Há filmes que entregam demais, mas esse não entregou de menos? Muito de menos? Ele diz tudo e não diz nada ao mesmo tempo. Será que não entendi, que dei umas cochiladas? O que foi que eu perdi? Ou quem sabe o objetivo do filme seja promover justamente a curiosidade?
O diretor explicou em uma entrevista porquê escolheu Charlotte para o papel:
"Escrevi o filme pensando nela, para ela. Se tivesse recusado, creio que não conseguiria fazê-lo com outra atriz. Teria de mudar de projeto."
O diretor admite que o filme é difícil. Hannah concorreu no Festival de Veneza do ano passado. Pallaoro lembra:
"Foi uma sessão tensa, porque reconheço que o filme é difícil. Um silêncio mortal, não dava para perceber se o público estava gostando ou não. E, então, no final, as pessoas levantaram. Recebemos uma 'standing ovation' de cinco minutos e Charlotte, no encerramento do festival, recebeu a Taça Volpi de melhor atriz."
Quem afinal é Hannah? Que segredo ela esconde? Não passamos nós pela vida também escondendo nossos segredos, testemunhas e observadoras de nossa própria existência?

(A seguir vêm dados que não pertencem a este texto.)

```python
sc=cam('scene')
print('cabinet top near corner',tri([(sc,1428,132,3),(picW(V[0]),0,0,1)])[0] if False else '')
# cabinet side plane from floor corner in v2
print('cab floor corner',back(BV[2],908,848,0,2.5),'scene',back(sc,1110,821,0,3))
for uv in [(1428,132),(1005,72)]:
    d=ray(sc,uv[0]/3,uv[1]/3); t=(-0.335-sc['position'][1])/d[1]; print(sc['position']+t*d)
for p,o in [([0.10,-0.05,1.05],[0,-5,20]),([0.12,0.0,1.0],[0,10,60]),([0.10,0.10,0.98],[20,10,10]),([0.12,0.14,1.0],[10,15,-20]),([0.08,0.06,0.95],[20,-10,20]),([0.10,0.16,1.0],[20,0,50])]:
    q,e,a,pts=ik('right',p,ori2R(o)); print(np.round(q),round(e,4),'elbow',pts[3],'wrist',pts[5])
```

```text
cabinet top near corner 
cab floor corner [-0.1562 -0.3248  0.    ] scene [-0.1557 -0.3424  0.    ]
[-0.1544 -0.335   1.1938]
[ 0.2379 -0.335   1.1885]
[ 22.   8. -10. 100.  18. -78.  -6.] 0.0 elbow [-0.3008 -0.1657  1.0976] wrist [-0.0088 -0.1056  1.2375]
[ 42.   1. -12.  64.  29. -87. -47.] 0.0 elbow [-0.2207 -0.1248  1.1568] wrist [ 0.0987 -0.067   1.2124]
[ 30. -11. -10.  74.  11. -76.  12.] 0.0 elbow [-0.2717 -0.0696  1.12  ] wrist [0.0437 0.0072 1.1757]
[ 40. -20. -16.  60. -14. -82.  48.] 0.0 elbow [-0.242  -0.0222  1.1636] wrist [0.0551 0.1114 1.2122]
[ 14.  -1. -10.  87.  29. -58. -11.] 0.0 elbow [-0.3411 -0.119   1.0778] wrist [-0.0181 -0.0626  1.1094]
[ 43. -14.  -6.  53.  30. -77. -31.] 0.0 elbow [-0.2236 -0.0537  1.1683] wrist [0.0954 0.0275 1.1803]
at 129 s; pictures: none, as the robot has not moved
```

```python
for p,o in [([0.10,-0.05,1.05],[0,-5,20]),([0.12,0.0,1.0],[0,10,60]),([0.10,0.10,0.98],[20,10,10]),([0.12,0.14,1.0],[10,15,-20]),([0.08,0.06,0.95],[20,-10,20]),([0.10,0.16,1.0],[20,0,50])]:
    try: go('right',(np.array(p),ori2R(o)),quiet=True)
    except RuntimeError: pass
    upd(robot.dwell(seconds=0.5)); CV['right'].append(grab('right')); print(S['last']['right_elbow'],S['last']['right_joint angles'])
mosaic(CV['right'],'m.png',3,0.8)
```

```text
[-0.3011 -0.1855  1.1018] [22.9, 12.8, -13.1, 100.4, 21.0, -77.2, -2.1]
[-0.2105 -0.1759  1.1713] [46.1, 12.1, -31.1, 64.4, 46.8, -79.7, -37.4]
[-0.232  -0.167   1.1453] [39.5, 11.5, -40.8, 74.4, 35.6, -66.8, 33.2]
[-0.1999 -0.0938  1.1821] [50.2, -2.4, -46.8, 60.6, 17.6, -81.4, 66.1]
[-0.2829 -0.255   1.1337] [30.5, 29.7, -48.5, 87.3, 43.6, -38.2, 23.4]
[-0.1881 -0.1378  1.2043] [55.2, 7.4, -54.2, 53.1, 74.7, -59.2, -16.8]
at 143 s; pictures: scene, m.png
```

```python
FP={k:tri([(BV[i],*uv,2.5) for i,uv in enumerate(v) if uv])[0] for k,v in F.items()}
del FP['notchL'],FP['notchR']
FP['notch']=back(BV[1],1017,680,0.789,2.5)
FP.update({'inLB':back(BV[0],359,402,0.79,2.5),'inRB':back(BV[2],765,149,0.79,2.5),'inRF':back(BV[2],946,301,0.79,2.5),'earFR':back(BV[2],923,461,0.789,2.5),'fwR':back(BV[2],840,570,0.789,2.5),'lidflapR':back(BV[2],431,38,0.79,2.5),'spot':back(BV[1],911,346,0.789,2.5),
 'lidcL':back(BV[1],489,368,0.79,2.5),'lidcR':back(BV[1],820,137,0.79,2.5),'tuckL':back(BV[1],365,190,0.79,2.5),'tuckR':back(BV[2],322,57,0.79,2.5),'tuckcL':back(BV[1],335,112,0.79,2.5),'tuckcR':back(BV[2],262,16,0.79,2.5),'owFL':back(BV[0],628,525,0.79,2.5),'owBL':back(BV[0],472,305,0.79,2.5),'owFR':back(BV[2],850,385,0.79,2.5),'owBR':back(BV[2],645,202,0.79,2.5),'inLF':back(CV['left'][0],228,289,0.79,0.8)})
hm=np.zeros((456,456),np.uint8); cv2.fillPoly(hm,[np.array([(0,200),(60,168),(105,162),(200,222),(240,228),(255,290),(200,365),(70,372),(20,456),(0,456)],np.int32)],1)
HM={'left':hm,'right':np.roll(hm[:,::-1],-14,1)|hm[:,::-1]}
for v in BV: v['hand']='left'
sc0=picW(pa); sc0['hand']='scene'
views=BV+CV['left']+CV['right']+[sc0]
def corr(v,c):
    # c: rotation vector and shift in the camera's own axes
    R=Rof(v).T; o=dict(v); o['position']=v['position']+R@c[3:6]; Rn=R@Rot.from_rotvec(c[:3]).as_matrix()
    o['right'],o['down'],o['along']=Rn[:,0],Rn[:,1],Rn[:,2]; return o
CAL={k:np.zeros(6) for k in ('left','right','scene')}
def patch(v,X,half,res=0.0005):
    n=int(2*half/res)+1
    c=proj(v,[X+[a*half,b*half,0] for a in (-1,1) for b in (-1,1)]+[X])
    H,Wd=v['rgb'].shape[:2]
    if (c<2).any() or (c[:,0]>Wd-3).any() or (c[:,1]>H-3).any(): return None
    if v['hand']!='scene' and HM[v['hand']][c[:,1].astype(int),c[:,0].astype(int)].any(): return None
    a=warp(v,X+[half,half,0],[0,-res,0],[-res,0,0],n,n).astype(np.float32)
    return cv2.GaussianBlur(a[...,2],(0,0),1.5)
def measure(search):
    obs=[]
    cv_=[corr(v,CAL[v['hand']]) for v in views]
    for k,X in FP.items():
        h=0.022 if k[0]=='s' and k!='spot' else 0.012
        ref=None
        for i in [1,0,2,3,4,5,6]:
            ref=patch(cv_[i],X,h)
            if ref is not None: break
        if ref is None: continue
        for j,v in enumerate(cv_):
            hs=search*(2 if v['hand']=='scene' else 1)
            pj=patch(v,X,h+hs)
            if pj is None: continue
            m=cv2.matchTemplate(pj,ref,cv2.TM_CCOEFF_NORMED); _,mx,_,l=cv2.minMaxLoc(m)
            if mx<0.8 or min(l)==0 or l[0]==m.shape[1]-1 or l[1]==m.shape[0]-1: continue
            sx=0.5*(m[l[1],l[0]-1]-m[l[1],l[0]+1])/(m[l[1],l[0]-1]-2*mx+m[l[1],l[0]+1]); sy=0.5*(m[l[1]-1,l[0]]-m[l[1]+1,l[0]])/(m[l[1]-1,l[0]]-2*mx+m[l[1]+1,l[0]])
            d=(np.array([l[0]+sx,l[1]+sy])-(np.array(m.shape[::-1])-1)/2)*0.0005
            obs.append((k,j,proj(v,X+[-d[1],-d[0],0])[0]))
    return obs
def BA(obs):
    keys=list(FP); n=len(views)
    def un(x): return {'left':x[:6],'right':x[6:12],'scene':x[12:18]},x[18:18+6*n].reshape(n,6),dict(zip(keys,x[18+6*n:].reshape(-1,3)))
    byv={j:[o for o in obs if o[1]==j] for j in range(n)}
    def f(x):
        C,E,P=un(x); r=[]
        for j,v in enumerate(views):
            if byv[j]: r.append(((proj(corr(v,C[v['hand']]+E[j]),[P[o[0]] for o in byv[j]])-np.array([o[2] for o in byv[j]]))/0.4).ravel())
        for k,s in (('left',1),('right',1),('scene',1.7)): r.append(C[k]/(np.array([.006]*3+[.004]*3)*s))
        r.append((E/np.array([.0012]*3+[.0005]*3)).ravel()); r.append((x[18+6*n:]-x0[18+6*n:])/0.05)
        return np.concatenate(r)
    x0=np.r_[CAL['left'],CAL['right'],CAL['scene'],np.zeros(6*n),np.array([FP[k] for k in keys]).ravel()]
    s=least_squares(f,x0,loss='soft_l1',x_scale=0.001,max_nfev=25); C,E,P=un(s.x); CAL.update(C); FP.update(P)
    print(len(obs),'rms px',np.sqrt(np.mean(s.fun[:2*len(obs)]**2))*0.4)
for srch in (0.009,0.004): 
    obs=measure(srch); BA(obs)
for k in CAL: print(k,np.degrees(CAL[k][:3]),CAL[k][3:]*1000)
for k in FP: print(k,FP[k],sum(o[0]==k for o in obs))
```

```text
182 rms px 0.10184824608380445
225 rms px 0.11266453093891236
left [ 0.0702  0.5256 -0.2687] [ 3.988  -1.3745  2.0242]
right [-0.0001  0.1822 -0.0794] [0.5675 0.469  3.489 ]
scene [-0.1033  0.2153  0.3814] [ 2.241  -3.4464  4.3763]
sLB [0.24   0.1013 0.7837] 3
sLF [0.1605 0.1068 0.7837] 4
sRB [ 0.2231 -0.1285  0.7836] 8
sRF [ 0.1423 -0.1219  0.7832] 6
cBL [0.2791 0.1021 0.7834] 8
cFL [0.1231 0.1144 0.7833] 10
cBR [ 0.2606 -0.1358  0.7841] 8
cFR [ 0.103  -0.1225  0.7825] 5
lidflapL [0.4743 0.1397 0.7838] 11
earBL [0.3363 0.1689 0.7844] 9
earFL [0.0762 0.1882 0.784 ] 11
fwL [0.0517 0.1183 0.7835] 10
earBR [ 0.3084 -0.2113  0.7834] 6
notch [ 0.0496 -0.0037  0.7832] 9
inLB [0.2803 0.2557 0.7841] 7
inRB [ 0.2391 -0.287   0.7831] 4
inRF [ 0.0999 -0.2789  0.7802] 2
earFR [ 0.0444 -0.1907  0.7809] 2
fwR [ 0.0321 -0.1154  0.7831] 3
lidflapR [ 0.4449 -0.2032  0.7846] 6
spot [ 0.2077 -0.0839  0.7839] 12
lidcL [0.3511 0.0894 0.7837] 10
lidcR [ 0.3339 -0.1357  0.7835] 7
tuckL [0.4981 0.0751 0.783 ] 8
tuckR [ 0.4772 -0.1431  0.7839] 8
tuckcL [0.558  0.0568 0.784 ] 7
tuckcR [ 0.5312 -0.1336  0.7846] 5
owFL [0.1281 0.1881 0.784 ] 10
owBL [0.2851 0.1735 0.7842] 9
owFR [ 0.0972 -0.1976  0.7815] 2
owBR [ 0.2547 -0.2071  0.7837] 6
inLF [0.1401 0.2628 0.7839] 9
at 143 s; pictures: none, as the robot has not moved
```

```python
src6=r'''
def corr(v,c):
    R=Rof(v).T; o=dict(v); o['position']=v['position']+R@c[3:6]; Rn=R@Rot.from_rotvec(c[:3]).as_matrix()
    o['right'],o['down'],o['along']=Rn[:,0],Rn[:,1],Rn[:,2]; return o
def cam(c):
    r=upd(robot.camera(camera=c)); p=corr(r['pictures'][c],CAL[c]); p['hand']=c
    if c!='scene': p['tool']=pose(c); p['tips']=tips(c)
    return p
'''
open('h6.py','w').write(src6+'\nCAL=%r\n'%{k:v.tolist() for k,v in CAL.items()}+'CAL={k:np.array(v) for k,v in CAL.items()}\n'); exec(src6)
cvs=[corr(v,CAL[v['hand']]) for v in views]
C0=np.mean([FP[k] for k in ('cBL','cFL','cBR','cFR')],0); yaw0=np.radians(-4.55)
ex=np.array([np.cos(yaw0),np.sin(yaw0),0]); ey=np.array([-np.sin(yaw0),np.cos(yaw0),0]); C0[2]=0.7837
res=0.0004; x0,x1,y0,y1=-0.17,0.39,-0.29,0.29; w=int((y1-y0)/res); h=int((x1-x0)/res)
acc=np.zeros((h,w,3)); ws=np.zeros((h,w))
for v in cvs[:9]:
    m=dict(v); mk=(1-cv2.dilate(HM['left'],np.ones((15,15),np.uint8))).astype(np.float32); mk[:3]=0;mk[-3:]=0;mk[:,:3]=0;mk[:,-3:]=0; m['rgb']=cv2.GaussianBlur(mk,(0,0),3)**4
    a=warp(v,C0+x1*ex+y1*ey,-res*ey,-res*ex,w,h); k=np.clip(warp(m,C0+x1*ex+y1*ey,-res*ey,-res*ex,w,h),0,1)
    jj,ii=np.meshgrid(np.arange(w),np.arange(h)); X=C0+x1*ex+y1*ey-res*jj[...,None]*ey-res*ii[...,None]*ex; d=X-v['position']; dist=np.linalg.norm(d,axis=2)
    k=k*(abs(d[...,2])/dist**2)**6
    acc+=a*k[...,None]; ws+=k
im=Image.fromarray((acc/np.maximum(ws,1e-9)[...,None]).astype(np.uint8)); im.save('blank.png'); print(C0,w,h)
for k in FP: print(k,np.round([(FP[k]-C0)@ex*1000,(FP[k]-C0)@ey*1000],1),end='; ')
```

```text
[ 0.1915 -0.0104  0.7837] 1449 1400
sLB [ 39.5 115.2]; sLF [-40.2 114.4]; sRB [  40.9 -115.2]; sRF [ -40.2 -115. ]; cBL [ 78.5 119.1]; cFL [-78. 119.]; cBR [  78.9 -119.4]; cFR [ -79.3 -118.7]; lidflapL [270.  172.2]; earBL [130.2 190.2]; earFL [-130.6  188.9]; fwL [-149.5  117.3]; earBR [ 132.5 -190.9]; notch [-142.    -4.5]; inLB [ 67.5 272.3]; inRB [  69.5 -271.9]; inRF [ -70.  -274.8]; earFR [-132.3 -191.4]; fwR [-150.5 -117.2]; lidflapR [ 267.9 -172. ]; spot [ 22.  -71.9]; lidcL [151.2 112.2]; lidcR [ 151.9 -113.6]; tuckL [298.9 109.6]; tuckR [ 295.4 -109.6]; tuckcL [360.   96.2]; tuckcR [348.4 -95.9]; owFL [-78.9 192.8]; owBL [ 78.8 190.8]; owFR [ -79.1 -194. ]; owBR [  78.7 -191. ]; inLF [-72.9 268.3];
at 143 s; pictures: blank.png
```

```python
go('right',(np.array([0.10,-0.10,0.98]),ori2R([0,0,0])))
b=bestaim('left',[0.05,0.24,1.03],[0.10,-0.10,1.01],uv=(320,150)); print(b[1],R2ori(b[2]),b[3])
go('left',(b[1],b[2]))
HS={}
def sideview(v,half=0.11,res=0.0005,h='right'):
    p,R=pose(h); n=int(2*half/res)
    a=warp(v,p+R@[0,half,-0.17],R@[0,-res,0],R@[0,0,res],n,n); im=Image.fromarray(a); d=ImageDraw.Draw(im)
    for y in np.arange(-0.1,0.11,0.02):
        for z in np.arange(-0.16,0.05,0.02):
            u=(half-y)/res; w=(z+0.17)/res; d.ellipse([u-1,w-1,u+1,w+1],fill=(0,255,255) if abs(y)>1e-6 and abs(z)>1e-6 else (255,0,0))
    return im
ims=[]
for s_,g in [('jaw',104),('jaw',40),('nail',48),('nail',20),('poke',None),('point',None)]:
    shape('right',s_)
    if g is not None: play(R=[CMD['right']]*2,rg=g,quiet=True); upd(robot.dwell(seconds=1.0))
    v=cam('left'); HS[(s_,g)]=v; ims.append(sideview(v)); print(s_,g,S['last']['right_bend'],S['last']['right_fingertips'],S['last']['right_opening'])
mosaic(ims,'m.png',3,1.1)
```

Quem somos nós também?
"Quando você joga o filme no mundo ele deixa de lhe pertencer, e o público é soberano para fazer sua interpretação."
Bem, é isso que Pallaoro faz e muito bem, o espectador precisa ser o roteirista da história de Hannah.
Seguindo a linha do cineasta, também vou ser bem minimalista e não vou postar a sinopse. Adivinhem!
IMDB: 6/ 10
Filmow: 3,3/ 5
Minha nota: 3,2/ 5

Ficha técnica:
Nome original: Hannah.
País: Itália/ França/ Bélgica.
Ano: 2017
Direção: Andrea Pallaoro.
Roteiro: Andrea Pallaoro, Orlando Tirado.
Elenco: Charlotte Rampling, André Wilms.

sexta-feira, 13 de julho de 2018

FRASES DE FILMES


UNSANE (DISTÚRBIO)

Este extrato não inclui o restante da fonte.